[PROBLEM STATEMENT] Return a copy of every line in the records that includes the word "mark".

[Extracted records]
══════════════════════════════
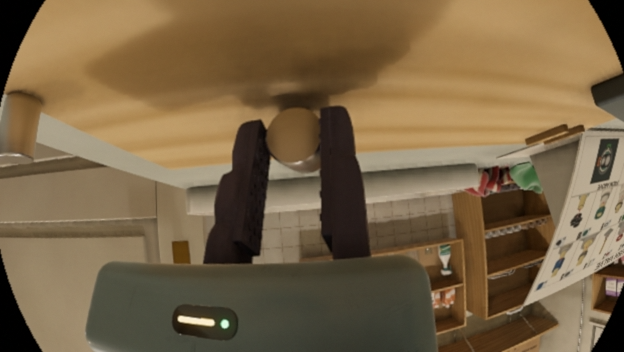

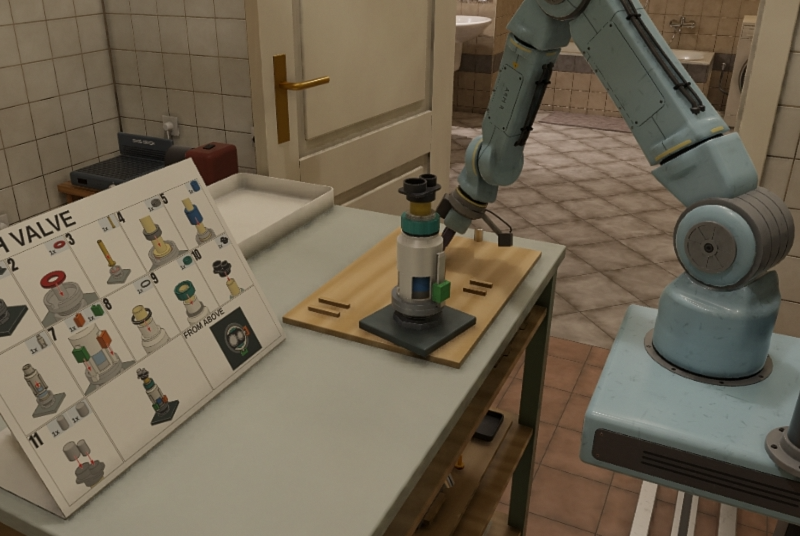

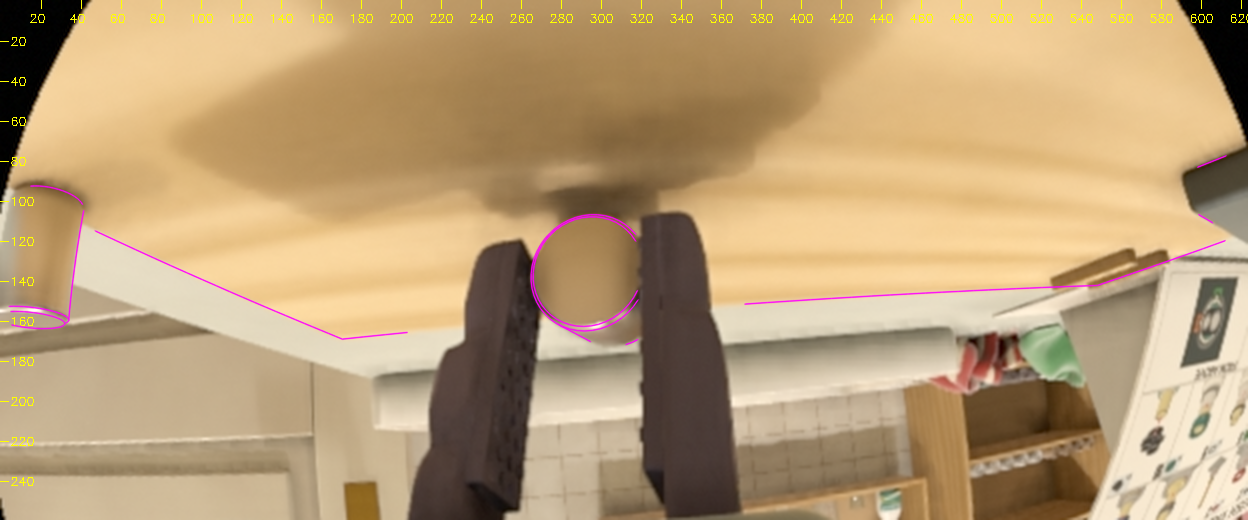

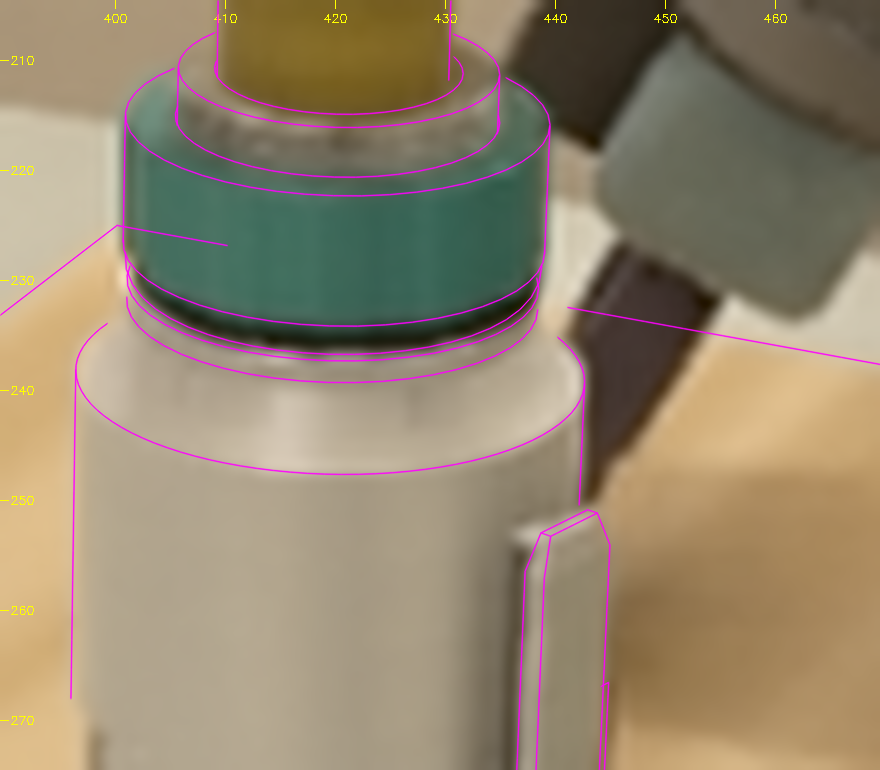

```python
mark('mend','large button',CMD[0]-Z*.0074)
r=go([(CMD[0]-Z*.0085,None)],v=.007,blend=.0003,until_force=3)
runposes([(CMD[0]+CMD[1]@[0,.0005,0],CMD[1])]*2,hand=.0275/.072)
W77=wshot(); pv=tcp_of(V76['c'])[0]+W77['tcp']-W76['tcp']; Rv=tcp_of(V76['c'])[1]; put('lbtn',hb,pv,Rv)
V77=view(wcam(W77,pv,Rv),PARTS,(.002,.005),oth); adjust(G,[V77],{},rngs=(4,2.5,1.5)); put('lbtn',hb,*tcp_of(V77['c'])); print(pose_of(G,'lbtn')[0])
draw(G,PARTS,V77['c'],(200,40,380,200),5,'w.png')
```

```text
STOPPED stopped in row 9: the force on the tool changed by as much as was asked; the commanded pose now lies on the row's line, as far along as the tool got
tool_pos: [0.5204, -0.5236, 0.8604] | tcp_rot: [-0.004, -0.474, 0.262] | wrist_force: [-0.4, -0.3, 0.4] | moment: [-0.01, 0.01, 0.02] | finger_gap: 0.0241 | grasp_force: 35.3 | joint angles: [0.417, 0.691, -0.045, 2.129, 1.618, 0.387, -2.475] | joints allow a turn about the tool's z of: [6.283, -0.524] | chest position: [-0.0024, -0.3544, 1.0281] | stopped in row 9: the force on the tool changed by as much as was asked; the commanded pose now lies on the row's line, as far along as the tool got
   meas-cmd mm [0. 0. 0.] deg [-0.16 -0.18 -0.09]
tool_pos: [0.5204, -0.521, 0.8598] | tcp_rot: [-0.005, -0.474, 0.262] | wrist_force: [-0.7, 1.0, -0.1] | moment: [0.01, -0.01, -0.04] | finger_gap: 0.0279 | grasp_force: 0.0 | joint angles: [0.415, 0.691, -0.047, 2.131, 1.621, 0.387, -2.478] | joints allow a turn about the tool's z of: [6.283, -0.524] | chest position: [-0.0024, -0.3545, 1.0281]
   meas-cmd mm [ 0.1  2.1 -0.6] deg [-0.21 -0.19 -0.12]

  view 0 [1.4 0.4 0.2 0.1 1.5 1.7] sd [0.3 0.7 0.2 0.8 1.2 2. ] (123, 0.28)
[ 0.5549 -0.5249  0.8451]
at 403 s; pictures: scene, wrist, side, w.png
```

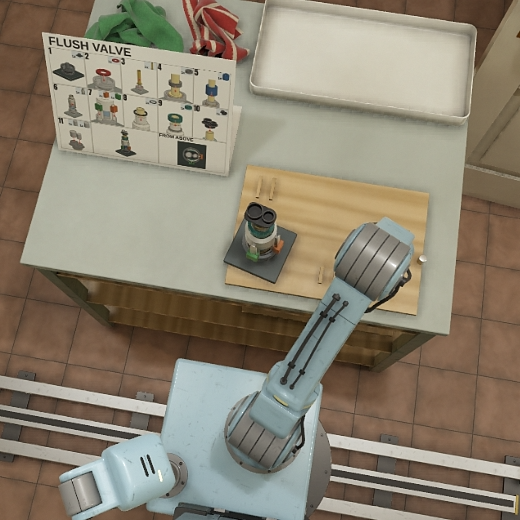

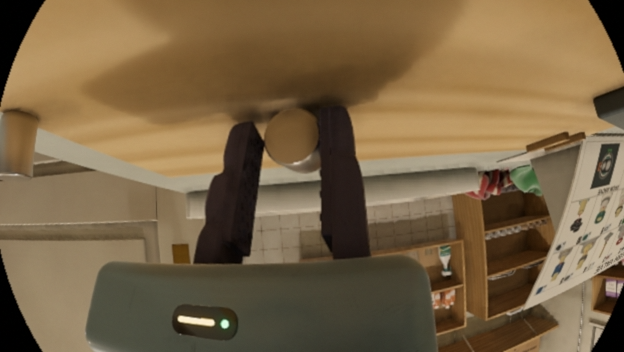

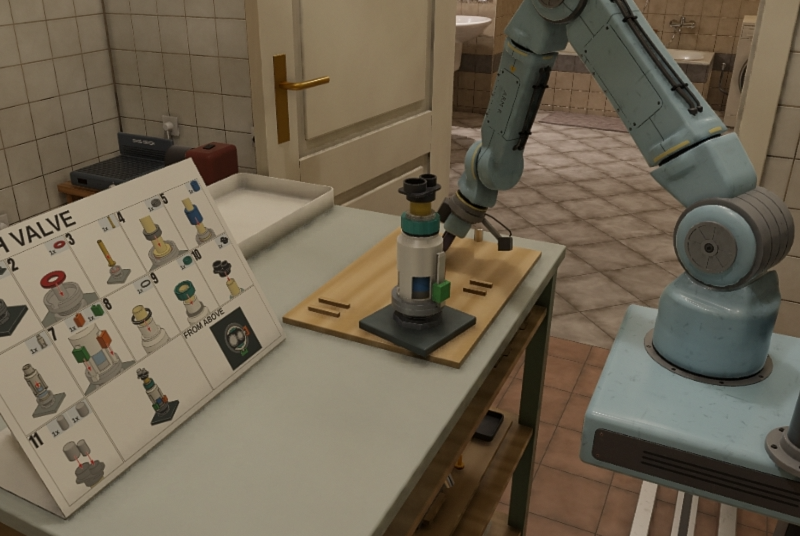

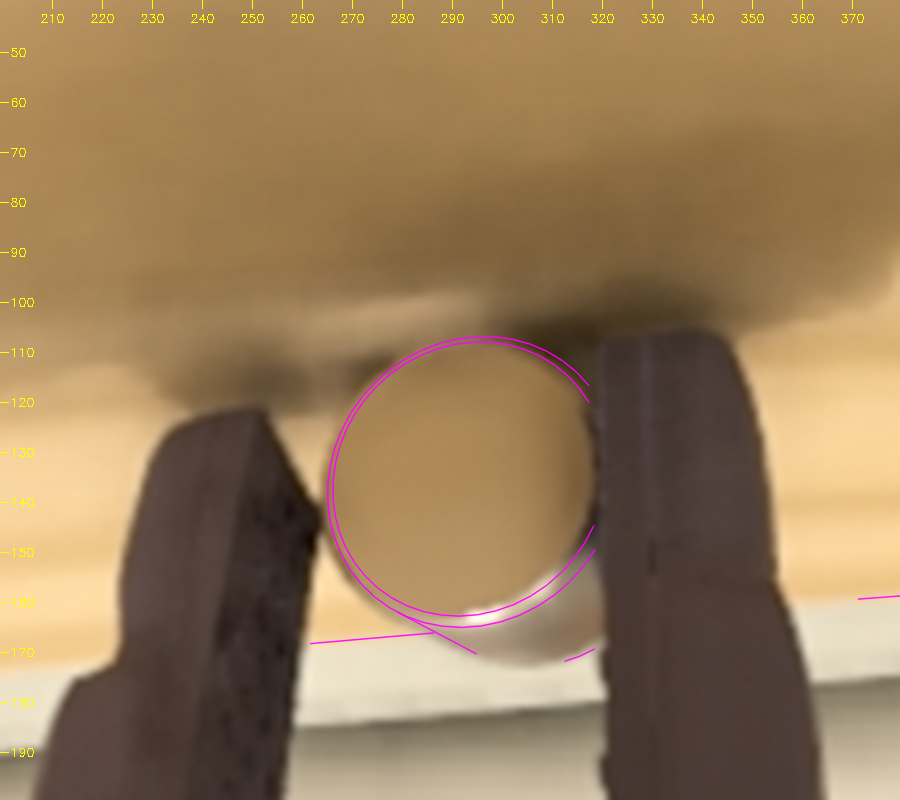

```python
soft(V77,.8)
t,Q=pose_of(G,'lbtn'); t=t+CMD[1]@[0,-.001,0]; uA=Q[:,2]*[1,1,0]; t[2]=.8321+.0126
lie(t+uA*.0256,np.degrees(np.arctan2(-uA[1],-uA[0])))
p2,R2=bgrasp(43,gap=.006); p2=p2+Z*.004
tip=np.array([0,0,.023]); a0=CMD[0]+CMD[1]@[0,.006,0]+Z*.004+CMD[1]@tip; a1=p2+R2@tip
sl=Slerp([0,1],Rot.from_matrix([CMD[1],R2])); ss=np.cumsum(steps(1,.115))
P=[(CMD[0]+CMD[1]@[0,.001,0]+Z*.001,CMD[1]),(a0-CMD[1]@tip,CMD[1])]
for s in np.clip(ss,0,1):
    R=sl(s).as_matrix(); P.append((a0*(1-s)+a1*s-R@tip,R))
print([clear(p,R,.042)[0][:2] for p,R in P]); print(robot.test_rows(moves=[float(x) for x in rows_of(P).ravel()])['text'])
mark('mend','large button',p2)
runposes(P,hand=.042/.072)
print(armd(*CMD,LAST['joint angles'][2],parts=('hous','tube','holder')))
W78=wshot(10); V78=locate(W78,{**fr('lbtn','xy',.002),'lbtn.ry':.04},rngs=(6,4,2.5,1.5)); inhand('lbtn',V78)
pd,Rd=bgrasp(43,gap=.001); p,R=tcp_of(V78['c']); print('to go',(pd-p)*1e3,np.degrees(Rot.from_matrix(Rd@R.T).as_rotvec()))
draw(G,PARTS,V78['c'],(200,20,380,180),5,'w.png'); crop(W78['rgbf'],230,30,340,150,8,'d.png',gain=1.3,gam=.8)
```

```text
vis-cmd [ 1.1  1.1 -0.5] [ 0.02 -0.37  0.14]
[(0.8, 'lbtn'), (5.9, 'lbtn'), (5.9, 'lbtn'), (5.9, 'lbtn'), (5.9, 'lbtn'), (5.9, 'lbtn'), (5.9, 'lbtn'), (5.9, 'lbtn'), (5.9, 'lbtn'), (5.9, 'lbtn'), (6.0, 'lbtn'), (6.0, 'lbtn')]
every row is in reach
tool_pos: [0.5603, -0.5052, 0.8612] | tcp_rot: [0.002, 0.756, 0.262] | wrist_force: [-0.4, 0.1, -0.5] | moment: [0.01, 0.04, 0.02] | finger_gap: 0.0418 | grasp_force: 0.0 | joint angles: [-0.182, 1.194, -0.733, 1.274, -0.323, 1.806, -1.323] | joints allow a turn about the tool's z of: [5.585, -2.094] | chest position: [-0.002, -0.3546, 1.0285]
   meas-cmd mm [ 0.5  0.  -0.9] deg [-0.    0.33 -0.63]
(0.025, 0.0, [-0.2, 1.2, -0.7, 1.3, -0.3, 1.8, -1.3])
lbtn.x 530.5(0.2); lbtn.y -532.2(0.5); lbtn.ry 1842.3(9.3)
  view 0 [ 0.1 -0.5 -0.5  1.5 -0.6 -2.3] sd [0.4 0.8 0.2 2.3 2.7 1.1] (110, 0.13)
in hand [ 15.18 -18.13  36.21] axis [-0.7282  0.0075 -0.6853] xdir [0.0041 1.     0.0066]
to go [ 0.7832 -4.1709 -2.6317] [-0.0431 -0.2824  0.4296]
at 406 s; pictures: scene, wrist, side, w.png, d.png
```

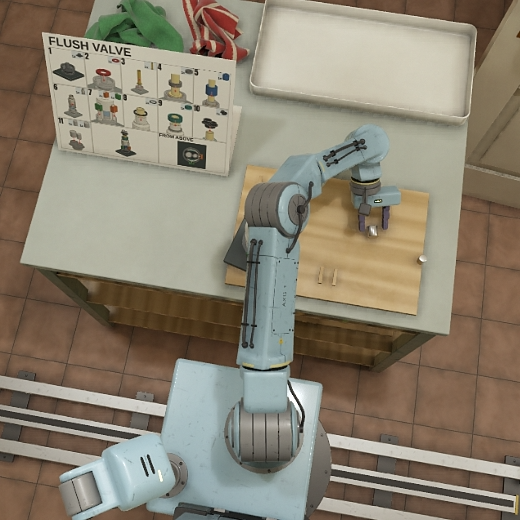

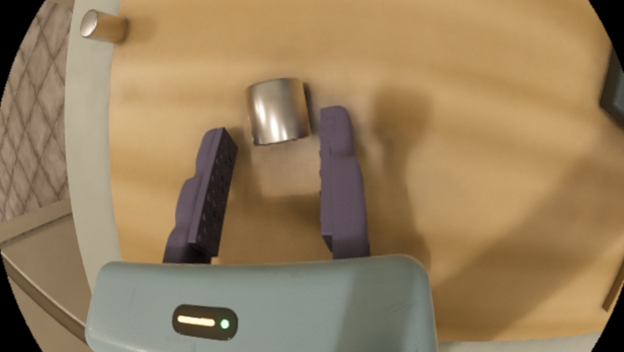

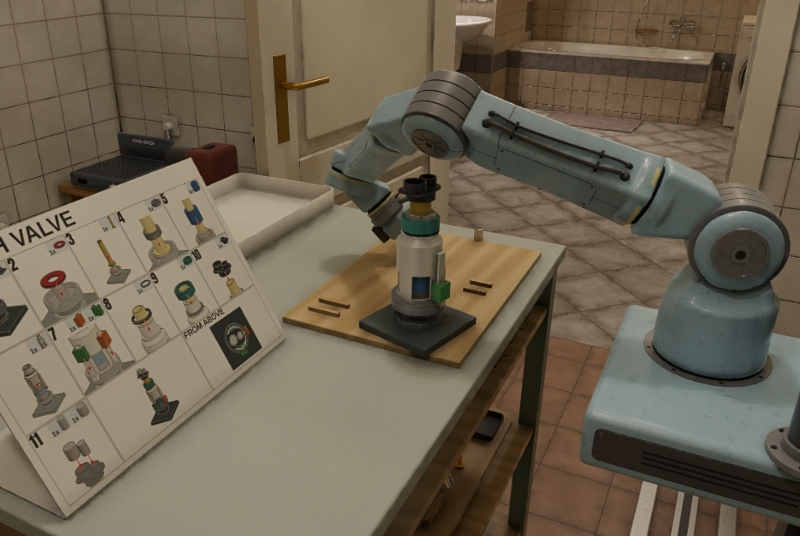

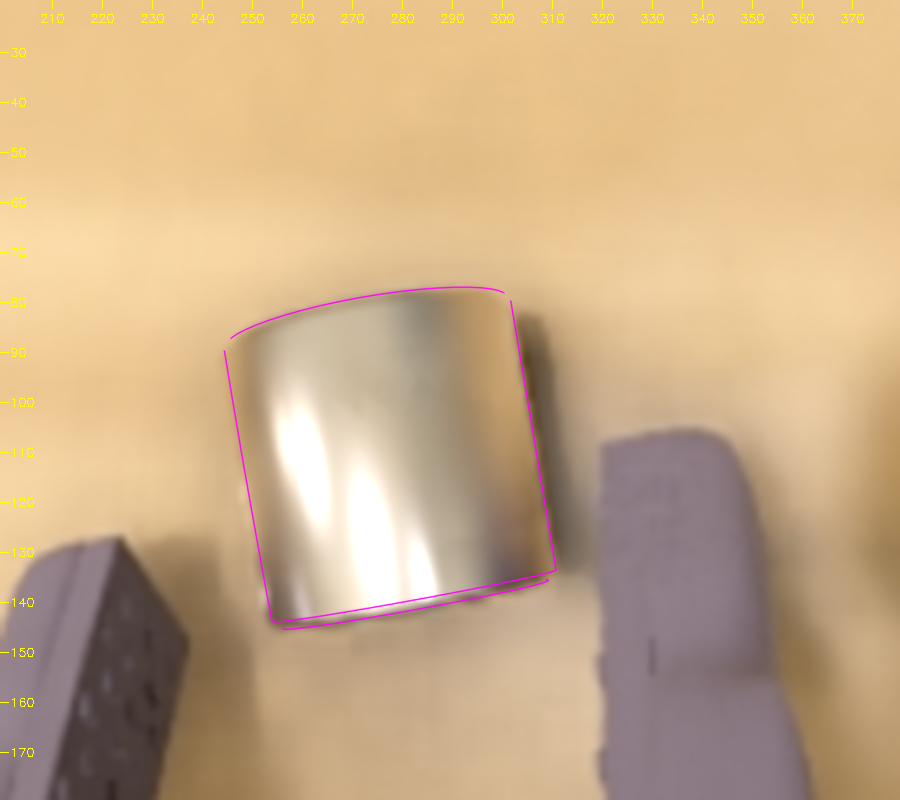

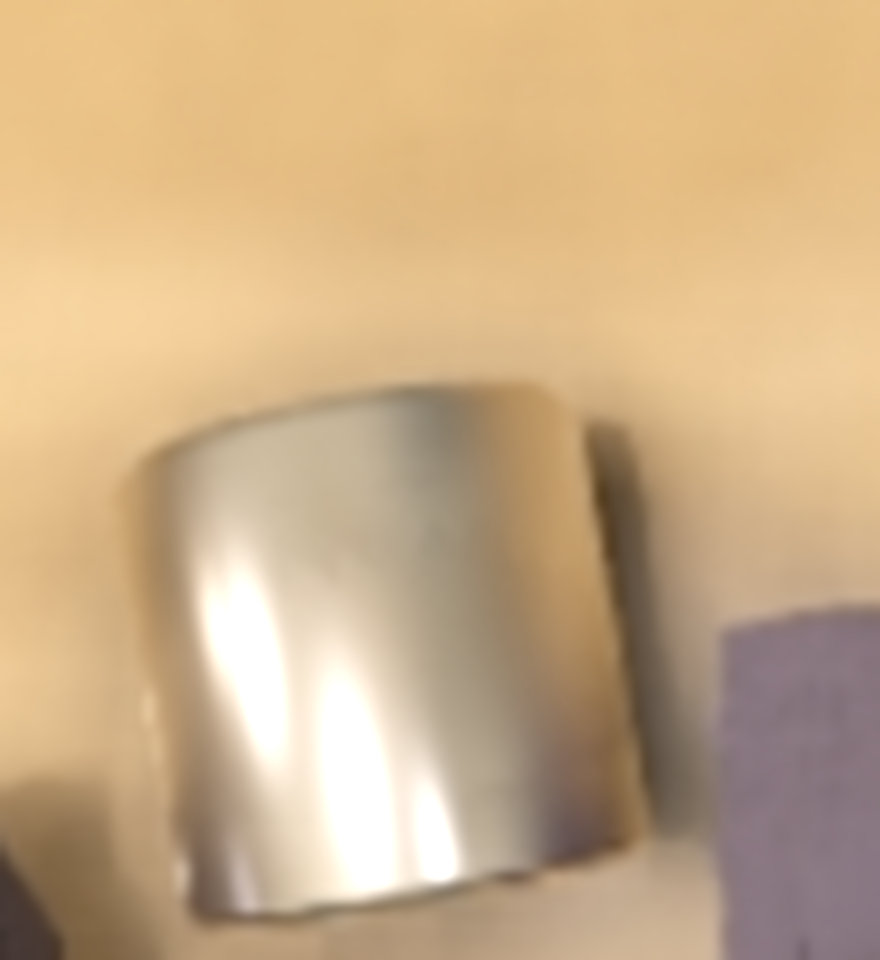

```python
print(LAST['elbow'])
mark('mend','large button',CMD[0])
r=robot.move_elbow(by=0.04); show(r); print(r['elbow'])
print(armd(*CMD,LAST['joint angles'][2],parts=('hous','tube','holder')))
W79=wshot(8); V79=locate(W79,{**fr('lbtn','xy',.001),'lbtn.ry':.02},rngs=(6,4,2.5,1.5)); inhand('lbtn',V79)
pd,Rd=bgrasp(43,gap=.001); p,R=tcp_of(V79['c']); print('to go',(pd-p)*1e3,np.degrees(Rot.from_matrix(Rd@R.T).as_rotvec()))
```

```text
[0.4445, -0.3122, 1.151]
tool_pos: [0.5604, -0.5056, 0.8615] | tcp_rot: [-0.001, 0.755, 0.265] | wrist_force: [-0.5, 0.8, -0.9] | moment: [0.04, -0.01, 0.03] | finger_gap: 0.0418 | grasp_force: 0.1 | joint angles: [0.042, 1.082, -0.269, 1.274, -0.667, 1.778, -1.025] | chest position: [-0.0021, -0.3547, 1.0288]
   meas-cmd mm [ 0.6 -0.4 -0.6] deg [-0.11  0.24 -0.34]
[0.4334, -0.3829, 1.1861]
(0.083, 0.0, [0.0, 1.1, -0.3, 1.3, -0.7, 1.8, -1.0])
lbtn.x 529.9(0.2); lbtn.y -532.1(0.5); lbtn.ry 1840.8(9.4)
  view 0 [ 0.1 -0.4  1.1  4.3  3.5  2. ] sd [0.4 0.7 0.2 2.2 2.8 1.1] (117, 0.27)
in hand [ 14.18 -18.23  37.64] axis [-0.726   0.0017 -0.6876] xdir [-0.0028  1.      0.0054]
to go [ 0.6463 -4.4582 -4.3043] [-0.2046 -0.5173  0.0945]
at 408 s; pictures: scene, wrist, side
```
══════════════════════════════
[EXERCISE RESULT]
mark('mend','large button',CMD[0]-Z*.0074)
mark('mend','large button',p2)
mark('mend','large button',CMD[0])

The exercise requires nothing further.